On voit quand même arriver beaucoup de jeunes cinéastes très étonnants, plein de promesses !

C’est vrai. Une nouvelle génération passe à l’acte. Ils défendent de nouvelles valeurs, des formes de vie, des pratiques. Un nouveau cinéma se met en place avec de nouvelles têtes, de nouvelles thématiques, mais quels moyens leurs seront donnés ? Et comment se professionnaliser ? Le cinéma reste une industrie. Hollywood finançait parfois des trucs comme Easy Rider (Dennis Hopper, 1969), Studio Canal a quand même soutenu Irréversible en 2002, ce qui à l’époque me paraissait incroyable ! Aucun des nouveaux groupes de financement du cinéma ne ferait ça aujourd’hui, je crois. Vortex, mon dernier film, a coûté très très peu d’argent ; c’est un film libre dans sa forme et dans son discours, mais qui n’a pu exister que parce qu’il n’est pas cher !

J’avais beaucoup aimé Climax ! Et ton nouveau film, Vortex, sortira bientôt en salle, espérons-le ! Entre les deux films, c’est un peu le grand écart… Tu t’intéresses à une autre génération…

Il y a eu des films entre les deux ! tu les as vus ! il n’y a pas que le long métrage et la fiction dans le cinéma ! Lux Aeterna (2019) est un moyen-métrage ; j’ai aussi fait un film de 8mn pour Saint-Laurent (les deux étaient déjà en split screen comme si je m’entrainais pour Vortex !), j’ai remonté Irréversible à l’envers ! et j’ai même fait une hémorragie cérébrale. Il s’en est passé des trucs en quatre ans !

Tu as raison, mais quand même ! Le vieillissement… Personne ne t’attendait sur un sujet pareil ! Vortex m’a bouleversé !

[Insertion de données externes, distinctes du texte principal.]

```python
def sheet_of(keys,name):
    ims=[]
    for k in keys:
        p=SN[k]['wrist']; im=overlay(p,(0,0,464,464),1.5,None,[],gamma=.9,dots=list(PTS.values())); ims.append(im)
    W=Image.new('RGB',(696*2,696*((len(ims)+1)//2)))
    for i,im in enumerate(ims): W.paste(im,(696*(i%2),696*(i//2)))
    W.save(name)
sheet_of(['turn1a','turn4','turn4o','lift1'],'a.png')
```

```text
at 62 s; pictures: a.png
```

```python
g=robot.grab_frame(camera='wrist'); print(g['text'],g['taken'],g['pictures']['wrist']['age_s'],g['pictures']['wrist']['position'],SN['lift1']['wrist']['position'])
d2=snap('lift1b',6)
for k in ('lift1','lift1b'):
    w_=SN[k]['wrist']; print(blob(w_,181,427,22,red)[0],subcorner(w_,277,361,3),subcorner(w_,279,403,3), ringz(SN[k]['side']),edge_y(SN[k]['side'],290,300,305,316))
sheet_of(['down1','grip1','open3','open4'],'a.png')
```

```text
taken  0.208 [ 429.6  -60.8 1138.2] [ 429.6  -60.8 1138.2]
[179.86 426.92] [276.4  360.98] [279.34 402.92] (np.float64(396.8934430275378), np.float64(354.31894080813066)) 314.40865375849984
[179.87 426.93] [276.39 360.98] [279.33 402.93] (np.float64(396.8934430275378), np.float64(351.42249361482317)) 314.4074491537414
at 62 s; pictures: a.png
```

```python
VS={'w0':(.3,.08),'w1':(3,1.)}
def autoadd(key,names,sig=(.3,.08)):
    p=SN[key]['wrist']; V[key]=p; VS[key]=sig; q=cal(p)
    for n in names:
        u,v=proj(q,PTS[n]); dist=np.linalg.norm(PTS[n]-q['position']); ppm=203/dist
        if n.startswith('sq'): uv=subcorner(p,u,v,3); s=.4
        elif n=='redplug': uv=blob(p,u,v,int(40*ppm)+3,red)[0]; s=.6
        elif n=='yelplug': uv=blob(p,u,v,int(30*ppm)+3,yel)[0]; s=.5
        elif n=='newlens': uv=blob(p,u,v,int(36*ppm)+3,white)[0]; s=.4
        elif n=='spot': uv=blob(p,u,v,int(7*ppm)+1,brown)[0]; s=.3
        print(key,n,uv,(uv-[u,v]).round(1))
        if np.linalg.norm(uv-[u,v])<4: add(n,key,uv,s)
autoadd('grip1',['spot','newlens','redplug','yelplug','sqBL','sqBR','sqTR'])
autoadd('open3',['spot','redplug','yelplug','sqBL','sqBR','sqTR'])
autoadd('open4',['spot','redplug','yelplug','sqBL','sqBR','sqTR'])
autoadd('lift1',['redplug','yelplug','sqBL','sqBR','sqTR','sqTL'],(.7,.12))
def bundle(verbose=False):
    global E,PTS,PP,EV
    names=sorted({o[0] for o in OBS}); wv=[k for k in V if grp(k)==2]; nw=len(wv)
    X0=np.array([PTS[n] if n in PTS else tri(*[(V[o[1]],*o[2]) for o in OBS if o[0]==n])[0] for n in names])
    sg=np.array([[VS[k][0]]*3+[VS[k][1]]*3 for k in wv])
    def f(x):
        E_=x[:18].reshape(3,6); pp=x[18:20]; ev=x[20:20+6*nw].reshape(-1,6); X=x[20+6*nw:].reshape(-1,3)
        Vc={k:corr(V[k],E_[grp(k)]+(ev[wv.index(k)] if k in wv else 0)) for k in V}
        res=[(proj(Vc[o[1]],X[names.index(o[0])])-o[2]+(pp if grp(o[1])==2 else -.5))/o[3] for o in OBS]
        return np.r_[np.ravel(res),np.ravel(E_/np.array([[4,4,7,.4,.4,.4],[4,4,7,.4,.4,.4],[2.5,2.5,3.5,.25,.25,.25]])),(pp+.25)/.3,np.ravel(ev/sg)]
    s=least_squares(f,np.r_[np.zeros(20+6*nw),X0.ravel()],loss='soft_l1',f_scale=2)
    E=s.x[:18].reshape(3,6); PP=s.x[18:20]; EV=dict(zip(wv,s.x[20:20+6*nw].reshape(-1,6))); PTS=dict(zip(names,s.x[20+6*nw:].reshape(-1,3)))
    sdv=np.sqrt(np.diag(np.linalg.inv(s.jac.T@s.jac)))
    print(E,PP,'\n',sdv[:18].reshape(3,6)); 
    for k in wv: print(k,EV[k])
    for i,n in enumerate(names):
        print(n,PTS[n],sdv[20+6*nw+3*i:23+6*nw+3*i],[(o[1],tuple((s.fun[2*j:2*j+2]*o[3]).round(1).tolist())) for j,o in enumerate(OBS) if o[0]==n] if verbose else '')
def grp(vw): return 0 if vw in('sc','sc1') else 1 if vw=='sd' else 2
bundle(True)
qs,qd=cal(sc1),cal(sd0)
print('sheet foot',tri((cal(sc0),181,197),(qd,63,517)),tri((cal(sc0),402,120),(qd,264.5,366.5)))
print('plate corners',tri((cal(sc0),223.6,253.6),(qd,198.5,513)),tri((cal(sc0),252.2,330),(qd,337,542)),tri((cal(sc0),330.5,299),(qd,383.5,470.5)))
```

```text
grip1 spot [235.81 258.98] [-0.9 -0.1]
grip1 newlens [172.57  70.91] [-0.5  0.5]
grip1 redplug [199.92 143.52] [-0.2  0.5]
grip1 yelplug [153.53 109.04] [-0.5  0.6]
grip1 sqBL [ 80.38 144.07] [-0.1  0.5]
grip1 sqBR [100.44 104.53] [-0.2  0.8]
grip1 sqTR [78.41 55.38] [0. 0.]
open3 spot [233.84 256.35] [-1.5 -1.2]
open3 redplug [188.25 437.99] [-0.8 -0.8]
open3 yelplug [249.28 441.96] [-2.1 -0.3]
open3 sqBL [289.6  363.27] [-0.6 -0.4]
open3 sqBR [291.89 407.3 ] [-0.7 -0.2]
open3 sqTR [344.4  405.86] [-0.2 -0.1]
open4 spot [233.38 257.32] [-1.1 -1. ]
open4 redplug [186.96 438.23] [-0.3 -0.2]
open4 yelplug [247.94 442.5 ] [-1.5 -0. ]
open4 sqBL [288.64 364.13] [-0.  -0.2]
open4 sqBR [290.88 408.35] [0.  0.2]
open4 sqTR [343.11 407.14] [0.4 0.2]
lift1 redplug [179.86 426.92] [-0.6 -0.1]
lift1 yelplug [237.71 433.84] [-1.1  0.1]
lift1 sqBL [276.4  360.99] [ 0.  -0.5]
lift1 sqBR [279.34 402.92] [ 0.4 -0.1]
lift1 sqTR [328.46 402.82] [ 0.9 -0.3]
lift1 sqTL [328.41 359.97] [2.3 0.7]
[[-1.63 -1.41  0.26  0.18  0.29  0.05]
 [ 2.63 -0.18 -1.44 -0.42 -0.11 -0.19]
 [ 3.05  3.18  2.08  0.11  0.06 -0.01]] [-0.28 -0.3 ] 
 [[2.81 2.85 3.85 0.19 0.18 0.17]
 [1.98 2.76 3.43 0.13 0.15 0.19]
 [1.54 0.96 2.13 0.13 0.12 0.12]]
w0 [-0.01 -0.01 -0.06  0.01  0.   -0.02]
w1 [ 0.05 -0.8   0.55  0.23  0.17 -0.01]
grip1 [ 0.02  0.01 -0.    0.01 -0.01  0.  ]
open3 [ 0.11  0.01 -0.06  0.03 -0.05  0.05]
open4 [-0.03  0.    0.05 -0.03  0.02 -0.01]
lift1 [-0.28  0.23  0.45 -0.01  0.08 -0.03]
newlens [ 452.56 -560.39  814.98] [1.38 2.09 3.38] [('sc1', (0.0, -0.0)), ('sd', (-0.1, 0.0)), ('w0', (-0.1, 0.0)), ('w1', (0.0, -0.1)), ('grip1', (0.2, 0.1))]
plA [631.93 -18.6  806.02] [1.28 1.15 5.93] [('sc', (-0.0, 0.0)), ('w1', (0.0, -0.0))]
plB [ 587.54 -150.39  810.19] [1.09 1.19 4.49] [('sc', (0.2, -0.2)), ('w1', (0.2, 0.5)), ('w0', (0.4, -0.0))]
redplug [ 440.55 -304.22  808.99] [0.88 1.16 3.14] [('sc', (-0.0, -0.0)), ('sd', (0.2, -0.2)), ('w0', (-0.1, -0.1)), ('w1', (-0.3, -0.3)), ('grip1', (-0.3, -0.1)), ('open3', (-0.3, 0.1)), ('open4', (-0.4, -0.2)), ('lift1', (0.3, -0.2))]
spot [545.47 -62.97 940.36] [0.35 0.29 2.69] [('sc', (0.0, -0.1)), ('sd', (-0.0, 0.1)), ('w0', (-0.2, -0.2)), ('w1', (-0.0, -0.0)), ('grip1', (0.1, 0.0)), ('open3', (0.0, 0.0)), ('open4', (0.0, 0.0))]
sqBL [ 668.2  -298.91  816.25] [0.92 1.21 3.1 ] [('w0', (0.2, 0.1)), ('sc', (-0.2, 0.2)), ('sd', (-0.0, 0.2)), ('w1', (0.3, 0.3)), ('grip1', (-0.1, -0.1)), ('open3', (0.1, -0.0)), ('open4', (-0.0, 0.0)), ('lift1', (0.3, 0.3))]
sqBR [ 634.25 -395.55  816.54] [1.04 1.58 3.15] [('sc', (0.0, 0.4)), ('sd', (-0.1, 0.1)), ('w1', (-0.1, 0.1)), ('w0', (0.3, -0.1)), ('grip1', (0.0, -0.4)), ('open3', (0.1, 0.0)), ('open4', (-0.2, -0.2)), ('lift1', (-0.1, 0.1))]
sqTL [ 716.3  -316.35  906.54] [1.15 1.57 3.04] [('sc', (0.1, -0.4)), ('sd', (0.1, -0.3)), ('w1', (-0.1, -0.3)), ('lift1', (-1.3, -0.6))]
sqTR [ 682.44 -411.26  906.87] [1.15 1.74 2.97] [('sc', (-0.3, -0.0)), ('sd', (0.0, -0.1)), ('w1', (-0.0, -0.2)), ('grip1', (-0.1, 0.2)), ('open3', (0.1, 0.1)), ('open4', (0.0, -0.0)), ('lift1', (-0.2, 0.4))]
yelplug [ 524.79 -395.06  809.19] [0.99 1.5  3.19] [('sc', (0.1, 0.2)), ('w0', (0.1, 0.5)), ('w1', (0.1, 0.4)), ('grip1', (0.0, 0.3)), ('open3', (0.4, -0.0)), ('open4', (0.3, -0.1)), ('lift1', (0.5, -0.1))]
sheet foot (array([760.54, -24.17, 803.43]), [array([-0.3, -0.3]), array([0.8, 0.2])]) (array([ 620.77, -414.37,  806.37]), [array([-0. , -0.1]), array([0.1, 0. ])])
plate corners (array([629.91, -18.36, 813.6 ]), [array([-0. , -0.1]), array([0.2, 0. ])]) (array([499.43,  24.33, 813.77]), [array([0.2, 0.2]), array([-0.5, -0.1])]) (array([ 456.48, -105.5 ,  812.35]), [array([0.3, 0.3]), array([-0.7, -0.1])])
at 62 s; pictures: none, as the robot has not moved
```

Mon père m’a dit une fois : Tu verras, Gaspar, la vieillesse, c’est pas une blague !… Ma grand-mère, mon père, ma mère, j’ai été beaucoup confronté à ces maladies, Alzheimer, Parkinson, etc. Et tout autour de moi, mon amie Lucile Hadzihalilovic (réalisatrice, elle aussi), des amis de tous les milieux, tous ont côtoyé des femmes, des hommes, parfois les gens les plus intéressants de la planète, des grands intellos qui, arrivés à un certain âge, voient leur cerveau se décomposer, ne savent plus où ils sont. Ça pardonne pas, la sénilité ! Et ce n’est pas la roulette russe ! ça concerne 40% des gens. Ce sont des choses banales et dures, des scènes parfois très très violentes et qui sont souvent mal représentées à l’écran. Il y a des films comme La Promesse de Yoshida (1986) qui sont plus justes sur le sujet, mais dans le cinéma commercial, la dramatisation, la théâtralisation, affadissent tout. J’avais envie de montrer des faits plus terre à terre, presque comme dans un documentaire, j’ai utilisé le split screen pour y mettre quand même de la distance, de l’artifice, de la complexité. Je ne cherche cependant pas à m’excuser de montrer ce qu’est la fin de toute vie, le néant. J’aurais pu faire plus simple mais j’ai fait compliqué ! Il faut dire je me suis appuyé sur une actrice exceptionnelle, Françoise Lebrun, et sur Dario Argento qui est lui-même réalisateur, et grâce à eux, j’ai pu me mettre en danger, chercher au plus près l’inquiétude de ces personnes. J’ai un grand respect pour les gens qui connaissent ce genre de problèmes cognitifs ; Quelles qu’aient été ta vie, tes bonnes ou tes mauvaises actions, ça te tombe dessus ou pas, passé 80 ans… Un bébé, on s’attache à lui, on a envie de le protéger, c’est normal. Mais les personnes âgées… j’ai connu des gens apparemment très durs qui ont vraiment changé au contact de leurs parents vieillissants, qui se sont révélés de bonnes personnes par amour de leurs parents en plein naufrage. C’est un peu ce qui arrive au fils dans Vortex, Alex Lutz, junkie immature et fragile, qui sort complétement transformé de cette expérience avec ses parents…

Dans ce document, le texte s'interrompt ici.